Nessuna rottura tra i Paesi frugali, a discapito delle voci arrivate dopo l’ultima notte di trattative sul Recovery Fund al Consiglio europeo, anzi. Il gruppo da quattro è passato a cinque, con l’aggiunta della Finlandia a rinforzare il fronte del Nord accomunato da un’economia accorta, efficiente e strutturata. Caratteristiche queste che contrappongono Olanda, Austria, Danimarca, Svezia al fronte dei Paesi meridionali, Italia compresa. «Se crei un gruppo e combatti per gli interessi comuni puoi spingerti molto in là e sono molto felice che il gruppo dei frugali sia cresciuto perché non avremmo mai potuto raggiungere questo risultato da soli», ha dichiarato il cancelliere austriaco Sebastian Kurz.
Olanda, Austria, Danimarca, Svezia si sono messe di traverso sulle trattative sul Recovery Fund. I governi del Nord provano un malcelato risentimento verso la Francia, perché dal presidente Emmanuel Macron non si sono sentiti trattati con pari dignità. Ma soprattutto sono insofferenti verso la cancelliera tedesca Angela Merkel, dalla quale si sentono traditi: la cancelliera in primavera ha stretto un accordo con la Francia per sostenere Italia e Spagna con il Recovery Fund, mettendo da parte gli alleati tradizionali dei Paesi più piccoli. I fendenti di Rutte alle proposte di compromesso di questi giorno contro Italia e Spagna, i paesi europei più colpiti dalla pandemia di coronavirus, sono in realtà colpi assestati alla Merkel. Chiedono una riduzione dell’importo totale degli aiuti e dei trasferimenti a fondo perduto, un aumento degli sconti e la garanzia che investimenti e riforme siano controllati.
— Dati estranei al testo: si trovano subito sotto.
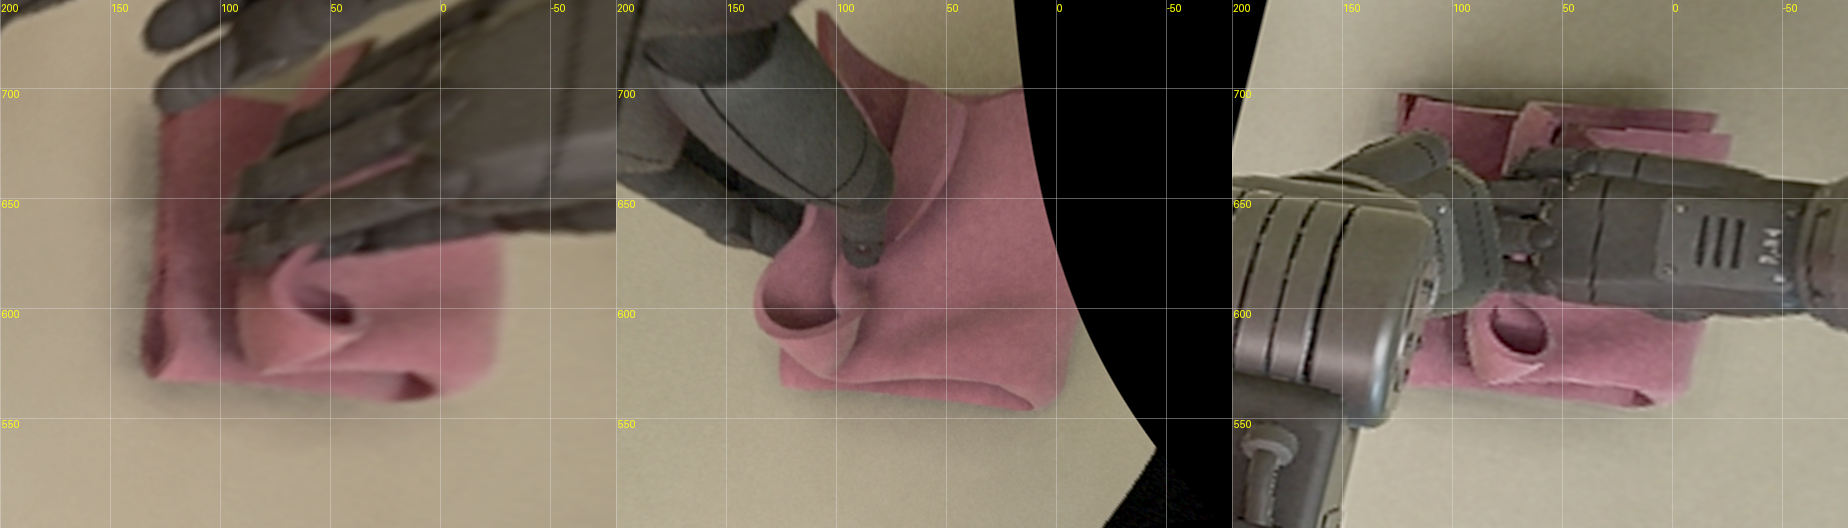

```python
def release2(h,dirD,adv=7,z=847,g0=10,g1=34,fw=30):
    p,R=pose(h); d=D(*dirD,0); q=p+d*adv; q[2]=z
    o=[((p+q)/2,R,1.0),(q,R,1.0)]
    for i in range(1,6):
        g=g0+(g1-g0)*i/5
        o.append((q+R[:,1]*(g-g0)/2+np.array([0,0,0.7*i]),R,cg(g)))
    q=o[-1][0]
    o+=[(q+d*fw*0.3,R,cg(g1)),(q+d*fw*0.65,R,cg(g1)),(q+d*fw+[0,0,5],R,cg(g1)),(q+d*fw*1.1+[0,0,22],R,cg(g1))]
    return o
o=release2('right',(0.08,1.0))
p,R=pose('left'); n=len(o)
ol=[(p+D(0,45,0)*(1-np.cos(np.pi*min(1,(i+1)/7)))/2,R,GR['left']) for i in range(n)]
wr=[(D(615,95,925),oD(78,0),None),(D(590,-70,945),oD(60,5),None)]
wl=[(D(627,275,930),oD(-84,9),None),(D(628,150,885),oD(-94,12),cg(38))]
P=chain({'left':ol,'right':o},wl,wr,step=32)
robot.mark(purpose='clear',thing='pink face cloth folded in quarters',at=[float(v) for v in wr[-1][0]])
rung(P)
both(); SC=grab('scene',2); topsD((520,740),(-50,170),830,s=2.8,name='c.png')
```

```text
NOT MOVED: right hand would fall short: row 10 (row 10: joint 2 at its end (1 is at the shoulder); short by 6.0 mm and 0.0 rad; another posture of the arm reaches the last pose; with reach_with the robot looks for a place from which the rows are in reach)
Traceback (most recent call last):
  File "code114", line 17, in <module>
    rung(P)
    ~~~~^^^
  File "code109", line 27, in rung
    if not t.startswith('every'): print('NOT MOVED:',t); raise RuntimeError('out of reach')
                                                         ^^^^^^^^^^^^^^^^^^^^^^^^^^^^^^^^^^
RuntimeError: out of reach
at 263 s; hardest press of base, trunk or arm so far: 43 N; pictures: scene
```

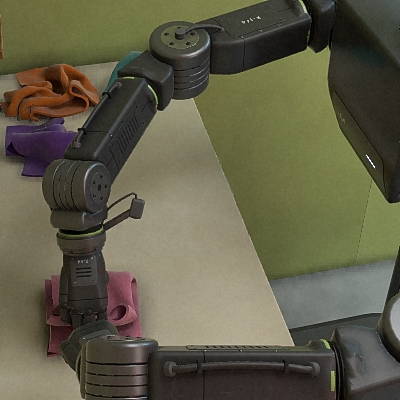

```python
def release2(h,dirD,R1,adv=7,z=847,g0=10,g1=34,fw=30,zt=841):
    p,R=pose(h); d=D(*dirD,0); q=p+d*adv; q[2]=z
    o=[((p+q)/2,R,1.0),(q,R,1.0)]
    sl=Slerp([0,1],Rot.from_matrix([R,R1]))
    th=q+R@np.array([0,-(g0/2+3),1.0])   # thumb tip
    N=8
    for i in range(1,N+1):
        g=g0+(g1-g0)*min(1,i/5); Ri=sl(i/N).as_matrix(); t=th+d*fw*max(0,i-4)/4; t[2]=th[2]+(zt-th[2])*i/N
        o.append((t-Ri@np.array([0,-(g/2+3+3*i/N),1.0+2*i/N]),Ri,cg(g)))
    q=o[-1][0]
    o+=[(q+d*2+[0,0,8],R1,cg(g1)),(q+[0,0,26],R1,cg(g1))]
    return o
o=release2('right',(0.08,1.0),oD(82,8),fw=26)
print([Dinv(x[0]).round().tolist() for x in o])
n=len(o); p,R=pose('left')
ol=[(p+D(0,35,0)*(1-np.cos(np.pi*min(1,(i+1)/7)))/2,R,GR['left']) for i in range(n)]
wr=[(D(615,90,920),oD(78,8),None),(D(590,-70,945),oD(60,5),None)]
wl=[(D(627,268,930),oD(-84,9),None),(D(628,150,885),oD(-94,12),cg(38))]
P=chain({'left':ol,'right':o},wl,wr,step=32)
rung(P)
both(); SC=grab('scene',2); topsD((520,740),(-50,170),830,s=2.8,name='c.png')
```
La partita sul Recovery Fund è chiusa o presto lo sarà. Ma la lotta di classe dei Paesi piccoli contro i grandi, e contro l’idea stessa di un’Europa politica, non è che all’inizio. Olanda, Austria, Danimarca, Svezia fanno parte dello stesso ceto politico in Europa: piccole economie, efficienti, strutturate per approfittare fuori da ogni proporzione del mercato interno europeo, anche perché la loro stessa dimensione fa sì che gran parte del loro reddito provenga dall’export verso i Paesi vicini. La Commissione Ue stima che ogni anno olandesi e austriaci ottengano benefici dal mercato europeo pari a circa 5.000 euro per abitante (contribuendo meno di 500 euro), mentre italiani, francesi o spagnoli per circa duemila (contribuendo non molto meno dei Nordici). Quindi l’agenda dei “frugali” prevede una sorta di lotta di classe contro il ceto dei Paesi più grandi, e soprattutto verso Spagna e Italia, perché non capiscono come non riescano a organizzarsi per cogliere al meglio i benefici dell’euro e dei mercati aperti.
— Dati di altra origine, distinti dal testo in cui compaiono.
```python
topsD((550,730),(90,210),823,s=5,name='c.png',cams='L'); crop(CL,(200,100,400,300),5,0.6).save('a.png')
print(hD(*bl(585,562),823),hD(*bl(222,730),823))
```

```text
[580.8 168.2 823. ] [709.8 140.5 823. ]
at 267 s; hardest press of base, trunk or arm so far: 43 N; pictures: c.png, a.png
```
Ma perché frugali? La definizione arriva dal Financial Times, e risale allo scorso febbraio, prima dell’esplosione dell’emergenza Covid in Europa. Il quotidiano finanziario britannico aveva usato l’aggettivo inglese «frugal» per indicare i quattro paesi (Austria, Danimarca, Olanda, Svezia) i cui premier avevano scritto una lettera divenuta in breve «storica» al quotidiano della City londinese. Nella lettera, i quattro spiegavano le ragioni del loro essere «frugal», ovvero «parsimonioso». La stampa italiana ha adottato la traduzione più immediata, «frugali», sebbene in inglese non indichi la moderazione nel mangiare e nel bere ma un atteggiamento economico attento.